I’ve recently begun a new contract for a rather large Drupal site. I was very excited to land this contract as it shall be my first bona fide “enterprise” contract and there’s already a large amount of content on the site despite the company being rather young. There are a lot of forms on this site with leads being transferred to a backend system that I’ll probably never have anything to do with. Anyway, I was excited to get a look in the back end of the Drupal portion of the site to see what the previous developers had been cooking up.
Imagine my intense surprise when it quickly became apparent that the previous developers weren’t very learned in the Drupal way. Specifically, they committed some major Drupal rookie sins that a novice Drupal developer must know about.
- Modules don’t belong in the modules directory. Themes don’t belong in the themes directory.
There are many aspects of Drupal that are, politely speaking, counterintuitive to the new developer. Drupal by itself doesn’t actually do a whole lot. The concept of the “lean core” means that the basic Drupal functionality is expected to be augmented to by community contributed modules. You’d be hard pressed to find a Drupal site out in the wild without at least half of those front page modules installed. I learned this on my second or third week of working with Drupal - the modules directory is reserved for Drupal core modules. All community or “contrib” modules go into a directory that doesn’t even exists with a stock Drupal install - sites/all/modules. The same goes with themes - sites/all/themes.
When Drupal runs through it’s “bootstrapping” process (a fancy name for when a request from someone’s browser hits anywhere on a Drupal site), it looks in a number of different places to find code that may extend it’s functionality or alter it’s output to a request. Obviously, the modules directory is one of those places, that’s why Drupal will run if you put contrib modules there. However, a big part of maintaining a Drupal site involves keeping on top of updates to those modules, not to mention updates to the Drupal core itself. Since the majority of Drupal lives in those modules, when Drupal core receives an update it becomes a much more muddlesome process to separate which files belong in which folder if they’re all mixed together.
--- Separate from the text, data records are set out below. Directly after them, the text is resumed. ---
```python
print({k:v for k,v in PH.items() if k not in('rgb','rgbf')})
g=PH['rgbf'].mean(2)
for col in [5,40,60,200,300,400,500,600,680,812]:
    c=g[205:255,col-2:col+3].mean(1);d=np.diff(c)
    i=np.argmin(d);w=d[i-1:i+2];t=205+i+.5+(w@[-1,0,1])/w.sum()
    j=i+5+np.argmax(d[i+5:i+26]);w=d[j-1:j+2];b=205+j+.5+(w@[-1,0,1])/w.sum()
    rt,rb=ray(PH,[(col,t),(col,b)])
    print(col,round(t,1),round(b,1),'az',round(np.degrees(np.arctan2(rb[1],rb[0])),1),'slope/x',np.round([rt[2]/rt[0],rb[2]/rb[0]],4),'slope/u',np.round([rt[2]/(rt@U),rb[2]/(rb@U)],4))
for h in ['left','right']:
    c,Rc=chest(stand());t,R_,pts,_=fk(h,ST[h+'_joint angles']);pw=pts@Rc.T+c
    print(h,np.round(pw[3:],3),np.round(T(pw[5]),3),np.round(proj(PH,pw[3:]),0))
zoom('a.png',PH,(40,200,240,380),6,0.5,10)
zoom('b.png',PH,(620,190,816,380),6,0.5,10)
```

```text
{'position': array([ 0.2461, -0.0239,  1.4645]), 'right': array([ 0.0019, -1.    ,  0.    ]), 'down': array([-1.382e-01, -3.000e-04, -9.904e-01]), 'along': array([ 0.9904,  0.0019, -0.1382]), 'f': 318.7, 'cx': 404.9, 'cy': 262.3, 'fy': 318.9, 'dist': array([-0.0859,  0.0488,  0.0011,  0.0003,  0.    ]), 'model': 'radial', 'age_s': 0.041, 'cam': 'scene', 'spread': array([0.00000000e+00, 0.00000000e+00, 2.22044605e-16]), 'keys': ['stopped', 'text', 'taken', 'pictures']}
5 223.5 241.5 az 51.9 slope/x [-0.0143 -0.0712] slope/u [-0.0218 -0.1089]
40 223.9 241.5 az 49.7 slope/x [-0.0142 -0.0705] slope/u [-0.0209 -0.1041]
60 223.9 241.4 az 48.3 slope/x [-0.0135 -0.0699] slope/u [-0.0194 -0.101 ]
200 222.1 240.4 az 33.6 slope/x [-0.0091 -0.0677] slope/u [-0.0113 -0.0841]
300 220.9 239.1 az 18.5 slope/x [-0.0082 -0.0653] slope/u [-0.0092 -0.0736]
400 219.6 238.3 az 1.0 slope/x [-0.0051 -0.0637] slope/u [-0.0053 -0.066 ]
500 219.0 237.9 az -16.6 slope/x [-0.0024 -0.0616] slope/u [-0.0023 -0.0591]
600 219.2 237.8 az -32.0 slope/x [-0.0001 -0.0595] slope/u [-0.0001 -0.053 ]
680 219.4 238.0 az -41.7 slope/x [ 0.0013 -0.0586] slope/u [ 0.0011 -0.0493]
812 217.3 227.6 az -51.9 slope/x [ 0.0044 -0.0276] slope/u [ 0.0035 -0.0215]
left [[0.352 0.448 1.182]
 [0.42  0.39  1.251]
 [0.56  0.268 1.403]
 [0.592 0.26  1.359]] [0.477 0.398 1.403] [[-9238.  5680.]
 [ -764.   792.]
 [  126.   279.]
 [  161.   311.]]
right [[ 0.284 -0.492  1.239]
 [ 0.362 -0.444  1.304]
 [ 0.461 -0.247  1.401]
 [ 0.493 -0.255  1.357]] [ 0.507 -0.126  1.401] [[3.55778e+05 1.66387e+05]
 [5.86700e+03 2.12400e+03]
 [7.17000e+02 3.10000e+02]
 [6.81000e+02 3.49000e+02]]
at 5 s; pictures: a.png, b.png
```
More advance development tools like Drush make updating sites a total breeze, but not if the site structure is laid out wrong.
2. Use an admin theme.
Garland is a lovely theme (cough), but luckily the ecosystem has led to the evolution of some really useful admin themes that have big forms, big buttons and an intuitive layout by default. My personal favorite is Rubik, which requires also downloading Tao to function.
3. Speaking of updates, stay on top of them.
Part of the wonder of open source software is the knowledge that all over the world, thousands of developers with vastly differing skill sets and experiences are working together on one project. Such a model ensures that many sets of eyes are on the lookout for security holes (“exploits”) and that many hands are at work moving the project and it’s features forward. The flipside to this rapid development pace is that updates to the software are released whenever they are ready, and this is often quite frequently on larger projects. It’s a rare week when I don’t have any sites that have some sort of update released on at least one module. Drupal maintenance is all about keeping on top of the Status Reports page - found under admin/reports/status and admin/reports/updates.